Alors que M. Morsi est détenu au secret par l'armée depuis sa destitution, le ministère de l'Intérieur a pour sa part annoncé avoir arrêté plus d'un millier d'islamistes vendredi. Le frère du chef d'Al-Qaïda Ayman al-Zawahiri a également été arrêté dans la banlieue du Caire pour «soutien» à M. Morsi.

Vendredi, Le Caire s'était transformé en un champ de bataille, le manifestations ne cessant qu'une heure après l'entrée en vigueur du couvre-feu. Le fils du Guide suprême des Frères musulmans a été mortellement touché par balle durant ces heurts, a annoncé la confrérie.

Attentat visant le consulat égyptien à Benghazi

Le gouvernement affirme désormais «combattre le terrorisme», mais le choix de la solution sécuritaire qu'il a adopté depuis mercredi a provoqué une salve de critiques à l'étranger.

Si le nouveau pouvoir a encore assuré samedi que les membres des Frères musulmans avaient leur place dans la transition, la Bolivie a qualifié leur répression de «génocide» et Cuba a condamné «la mort de civils innocents».

Dans le même temps, le consulat d’Egypte à Benghazi, dans l'est libyen, a été visé samedi par une attaque à l'engin explosif qui n'a pas fait de victime, selon un responsable de sécurité.

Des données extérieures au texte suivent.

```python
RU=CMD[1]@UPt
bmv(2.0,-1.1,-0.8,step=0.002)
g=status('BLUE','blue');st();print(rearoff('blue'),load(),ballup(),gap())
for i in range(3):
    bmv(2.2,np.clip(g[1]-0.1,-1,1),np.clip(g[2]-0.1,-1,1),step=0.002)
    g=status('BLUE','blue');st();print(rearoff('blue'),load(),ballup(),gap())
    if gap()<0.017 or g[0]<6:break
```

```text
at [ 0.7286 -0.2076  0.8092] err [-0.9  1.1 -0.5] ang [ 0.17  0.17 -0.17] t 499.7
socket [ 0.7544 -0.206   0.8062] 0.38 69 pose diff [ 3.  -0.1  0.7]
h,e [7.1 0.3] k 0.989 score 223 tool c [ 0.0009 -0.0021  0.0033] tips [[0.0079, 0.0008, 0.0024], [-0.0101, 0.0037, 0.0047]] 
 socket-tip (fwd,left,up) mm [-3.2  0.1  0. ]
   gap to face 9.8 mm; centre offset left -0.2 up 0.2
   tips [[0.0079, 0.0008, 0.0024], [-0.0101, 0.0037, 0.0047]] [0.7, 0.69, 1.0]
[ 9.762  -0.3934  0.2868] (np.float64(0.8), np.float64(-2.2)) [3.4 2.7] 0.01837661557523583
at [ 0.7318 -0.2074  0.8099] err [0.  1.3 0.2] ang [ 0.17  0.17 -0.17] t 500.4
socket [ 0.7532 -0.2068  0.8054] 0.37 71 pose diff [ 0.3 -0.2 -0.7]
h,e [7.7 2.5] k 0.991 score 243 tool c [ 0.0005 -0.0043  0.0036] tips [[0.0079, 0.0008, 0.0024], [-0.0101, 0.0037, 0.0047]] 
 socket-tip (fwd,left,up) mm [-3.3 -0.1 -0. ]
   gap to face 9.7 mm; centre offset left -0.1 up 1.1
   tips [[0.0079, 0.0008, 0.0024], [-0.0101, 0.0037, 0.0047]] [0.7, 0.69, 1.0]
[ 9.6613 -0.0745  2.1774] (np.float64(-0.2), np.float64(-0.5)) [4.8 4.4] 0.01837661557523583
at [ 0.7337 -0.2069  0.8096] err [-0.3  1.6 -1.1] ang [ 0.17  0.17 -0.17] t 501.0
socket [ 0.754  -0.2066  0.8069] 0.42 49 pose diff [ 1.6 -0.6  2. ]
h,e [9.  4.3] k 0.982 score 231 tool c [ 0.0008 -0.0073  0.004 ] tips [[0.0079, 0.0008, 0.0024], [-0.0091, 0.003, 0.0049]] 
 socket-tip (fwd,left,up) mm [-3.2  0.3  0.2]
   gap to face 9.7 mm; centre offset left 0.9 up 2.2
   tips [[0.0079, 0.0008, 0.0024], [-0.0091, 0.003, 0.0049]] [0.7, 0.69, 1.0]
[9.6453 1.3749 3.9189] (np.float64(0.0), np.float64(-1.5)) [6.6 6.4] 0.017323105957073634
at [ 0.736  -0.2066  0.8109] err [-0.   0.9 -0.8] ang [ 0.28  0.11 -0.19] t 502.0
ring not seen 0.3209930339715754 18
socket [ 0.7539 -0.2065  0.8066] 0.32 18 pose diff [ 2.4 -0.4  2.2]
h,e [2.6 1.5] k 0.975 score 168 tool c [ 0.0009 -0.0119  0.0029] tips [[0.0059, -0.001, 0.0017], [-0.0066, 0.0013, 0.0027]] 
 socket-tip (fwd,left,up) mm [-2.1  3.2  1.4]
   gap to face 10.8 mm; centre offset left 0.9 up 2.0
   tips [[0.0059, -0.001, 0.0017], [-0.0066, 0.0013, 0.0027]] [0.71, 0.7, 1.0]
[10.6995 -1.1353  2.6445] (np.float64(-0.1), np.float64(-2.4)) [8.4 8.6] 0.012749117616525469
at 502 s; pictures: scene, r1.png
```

La Turquie rappelle son ambassadeur

Vendredi, la chef de la diplomatie européenne Catherine Ashton a invité les États membres de l'Union européenne à prendre «des mesures appropriées» lors d'une réunion prévue lundi à Bruxelles.

Les grands pays européens ont continué à déconseiller les voyages en Egypte, alors que la Suède, la Norvège et la Finlande ont rapatrié leurs ressortissants qui y faisaient du tourisme.

La Turquie a rappelé son ambassadeur en Egypte, et l'Egypte a aussitôt pris la même mesure et annulé des manœuvres navales communes prévues.

Le Premier ministre turc, Recep Tayyip Erdogan, a fustigé samedi le Conseil de sécurité de l'ONU, l'Union européenne et l'Organisation de la coopération islamique (OCI), leur reprochant de ne pas avoir condamné la répression.

En revanche, Amman et surtout Ryad, qui a annoncé samedi l'envoi de trois hôpitaux mobiles en Egypte, ont affirmé soutenir le pouvoir égyptien «face au terrorisme».